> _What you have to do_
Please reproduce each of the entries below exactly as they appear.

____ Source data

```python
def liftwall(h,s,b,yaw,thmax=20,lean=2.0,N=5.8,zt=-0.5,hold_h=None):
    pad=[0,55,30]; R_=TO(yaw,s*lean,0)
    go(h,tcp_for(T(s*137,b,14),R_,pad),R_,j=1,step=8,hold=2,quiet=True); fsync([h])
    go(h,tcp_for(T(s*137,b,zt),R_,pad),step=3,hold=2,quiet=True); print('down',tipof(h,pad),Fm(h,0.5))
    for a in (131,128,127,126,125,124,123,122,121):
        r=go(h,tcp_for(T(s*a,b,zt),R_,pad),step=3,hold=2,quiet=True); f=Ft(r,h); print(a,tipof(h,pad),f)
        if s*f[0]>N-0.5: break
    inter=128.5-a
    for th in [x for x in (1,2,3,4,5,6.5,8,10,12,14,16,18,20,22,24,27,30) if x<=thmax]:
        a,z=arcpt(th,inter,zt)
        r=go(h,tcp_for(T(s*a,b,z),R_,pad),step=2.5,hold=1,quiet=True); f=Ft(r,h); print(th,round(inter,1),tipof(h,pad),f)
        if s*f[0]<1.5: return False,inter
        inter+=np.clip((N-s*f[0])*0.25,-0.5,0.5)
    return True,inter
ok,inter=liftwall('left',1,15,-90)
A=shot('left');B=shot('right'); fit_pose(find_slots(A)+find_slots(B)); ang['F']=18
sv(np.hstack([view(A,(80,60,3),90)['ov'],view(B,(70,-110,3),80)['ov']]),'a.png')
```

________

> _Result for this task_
```python
def liftwall(h,s,b,yaw,thmax=20,lean=2.0,N=5.8,zt=-0.5,hold_h=None):
    pad=[0,55,30]; R_=TO(yaw,s*lean,0)
    go(h,tcp_for(T(s*137,b,14),R_,pad),R_,j=1,step=8,hold=2,quiet=True); fsync([h])
    go(h,tcp_for(T(s*137,b,zt),R_,pad),step=3,hold=2,quiet=True); print('down',tipof(h,pad),Fm(h,0.5))
    for a in (131,128,127,126,125,124,123,122,121):
        r=go(h,tcp_for(T(s*a,b,zt),R_,pad),step=3,hold=2,quiet=True); f=Ft(r,h); print(a,tipof(h,pad),f)
        if s*f[0]>N-0.5: break
    inter=128.5-a
    for th in [x for x in (1,2,3,4,5,6.5,8,10,12,14,16,18,20,22,24,27,30) if x<=thmax]:
        a,z=arcpt(th,inter,zt)
        r=go(h,tcp_for(T(s*a,b,z),R_,pad),step=2.5,hold=1,quiet=True); f=Ft(r,h); print(th,round(inter,1),tipof(h,pad),f)
        if s*f[0]<1.5: return False,inter
        inter+=np.clip((N-s*f[0])*0.25,-0.5,0.5)
    return True,inter
ok,inter=liftwall('left',1,15,-90)
A=shot('left');B=shot('right'); fit_pose(find_slots(A)+find_slots(B)); ang['F']=18
sv(np.hstack([view(A,(80,60,3),90)['ov'],view(B,(70,-110,3),80)['ov']]),'a.png')
```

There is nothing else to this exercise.